Exactly this. I've heard people say that Dickens wrote amazing historical fiction - well, no, he wrote popular fiction.


At least there was injustice highlighted in Dickens.

Shylock the Jew wants a pound of flesh, in any interpretation of the work, teaches you nothing except Shakespeare was just another man of his times, who said words goodly.


Shylock wanted much more than just a pound of flesh. Shylock was very clear about the injustices that had been committed against him. The famous "hath not a Jew hands" speech is far more than just an incidental "Oh, yeah, antisemitism" add-on to the play. Shylock's plight is complex and real, not just a cardboard villain. There is a passing reference to his wife, who had given him the ring that his daughter stole, and it's utterly heartbreaking.

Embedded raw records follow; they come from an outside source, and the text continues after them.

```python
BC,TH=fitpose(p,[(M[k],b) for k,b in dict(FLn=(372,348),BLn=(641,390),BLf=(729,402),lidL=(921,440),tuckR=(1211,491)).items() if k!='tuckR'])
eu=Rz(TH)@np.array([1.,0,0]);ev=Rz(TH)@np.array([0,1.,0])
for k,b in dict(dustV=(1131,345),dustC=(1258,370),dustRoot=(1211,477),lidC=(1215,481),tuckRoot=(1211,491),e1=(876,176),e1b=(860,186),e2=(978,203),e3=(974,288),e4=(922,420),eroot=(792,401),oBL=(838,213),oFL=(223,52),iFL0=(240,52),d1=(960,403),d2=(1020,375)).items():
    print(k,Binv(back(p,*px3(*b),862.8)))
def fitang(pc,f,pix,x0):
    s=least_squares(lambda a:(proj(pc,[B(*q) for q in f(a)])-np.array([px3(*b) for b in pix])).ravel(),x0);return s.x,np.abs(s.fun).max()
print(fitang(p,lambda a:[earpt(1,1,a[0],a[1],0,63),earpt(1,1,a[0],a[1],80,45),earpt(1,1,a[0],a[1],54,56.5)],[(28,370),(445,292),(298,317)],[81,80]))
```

The play is actually quite sympathetic to Shylock, even if none of the other characters are. Antonio is no more a cardboard hero than Shylock is a cardboard villain. Neither is Portia, for that matter -- who is herself struggling with the injustice of her father controlling her from beyond the grave, marrying her off almost by lottery. The play is of its time, to be sure, but the people then were just as complex and conflicted as we are now, and a good performance of it today isn't easily dismissed as "look at the awful way people behaved 400 years ago".


Shakespeare was actually empathetic enough to have called out across the centuries to very different people, as well as being supreme in his use of words and ideas.

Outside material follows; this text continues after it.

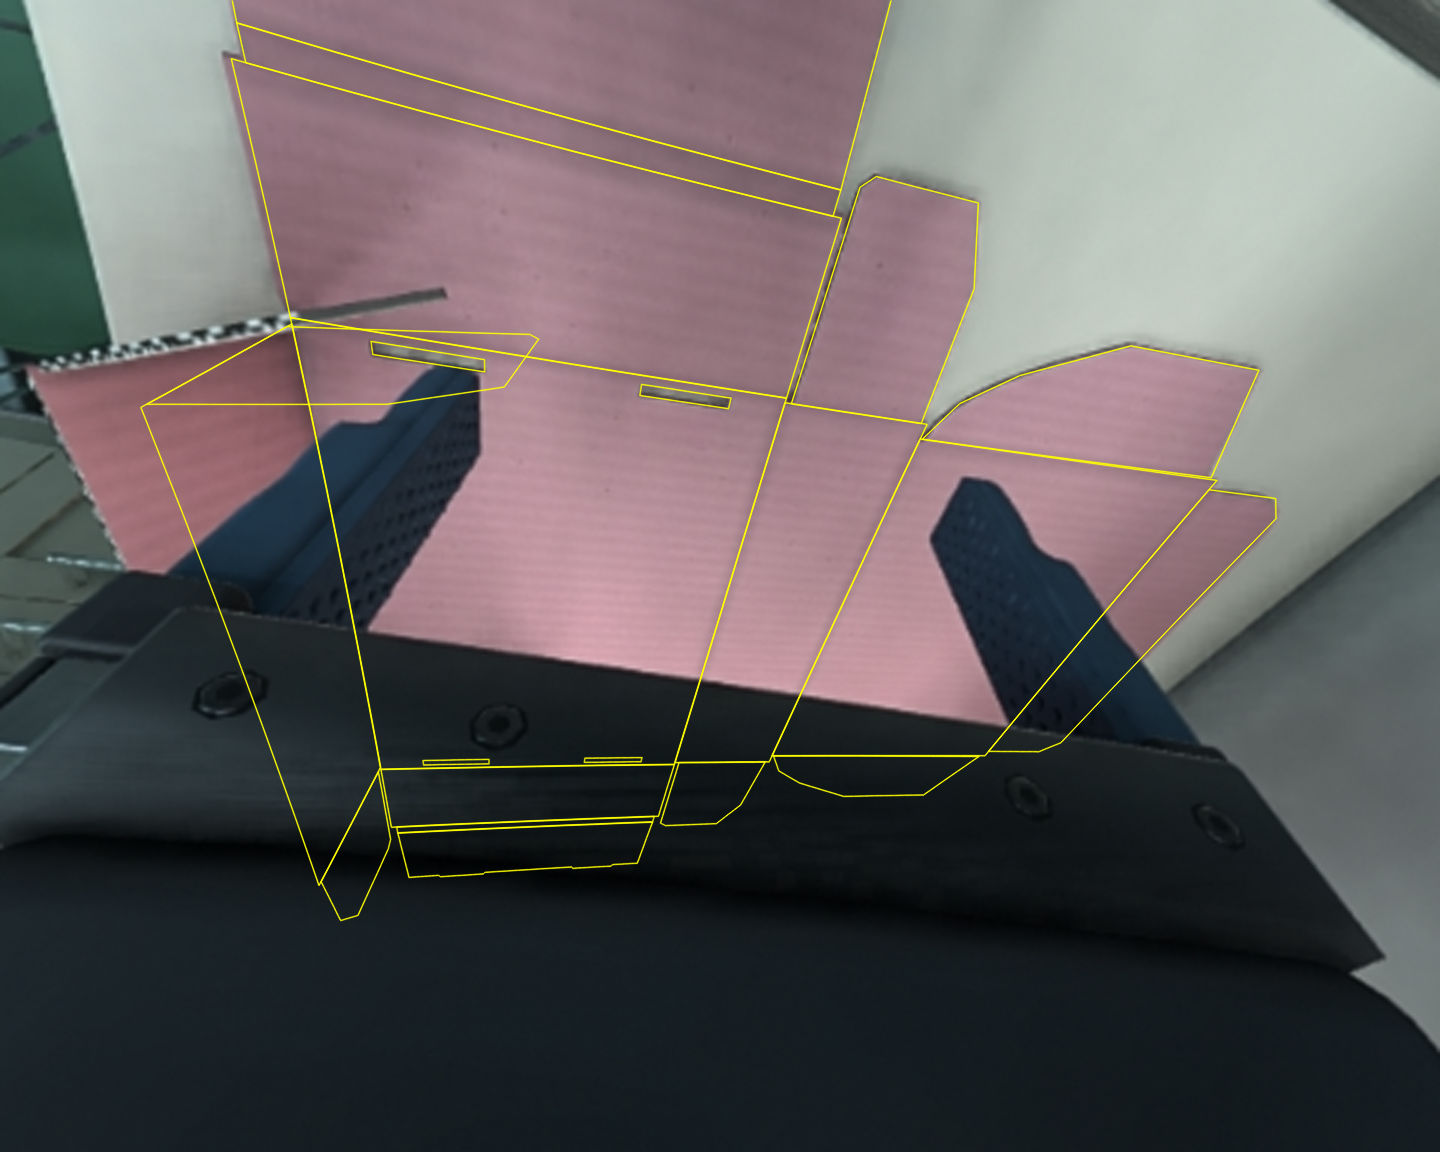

There is nothing "just another man of his times" about him.

--

He wrote it for me.

"When in disgrace with fortune in men's eyes / I all alone beweep my outcast state / and trouble deaf heaven with my bootless cries / and look upon myself and curse my fate / wishing me like to one more rich in hope / featured like him, like him with friends possessed / desiring this man's art and that man's scope / with what I most enjoy contented least. . . ."

Of course he wrote it for me; that is a condition of the black woman. Of course, he was a black woman. I understand that. Nobody else understands it, but I know that William Shakespeare was a black woman.

- Maya Angelou.

http://bardfilm.blogspot.com/2015/04/shakespeare-was-black-w...


If you read other plays of the era with Jewish characters, like Marlowe’s The Jew of Malta (where the eponymous villain is a cartoon caricature), then you might better understand why there is room for nuance with Shakespeare’s depiction of Shylock compared to his contemporaries.


Really? It doesn't teach us how the English (or Shakespeare writing to the English) thought about the Jews and their role in society? Cause I'd suggest it does. Just because the portrayal doesn't align with our modern values doesn't mean it has no value. How do we know what a "man of his times" would think without these works?


I had similar thoughts when I read the Old Testament - whether or not you believe that all of it is true (and, incidentally, there’s a lot less that’s hard to believe is/was true than you might think unless you’ve actually read it), it’s a fascinating and amazingly preserved anthropological look into ancient, ancient life.


Exactly. It lets you get into the mind of the narrator, and think about what they are saying and why. A really great old testament example of that is comparing Samuel and Kings to Chronicles - they are recounting the sam-ish time and place, but coming at it from totally different angles.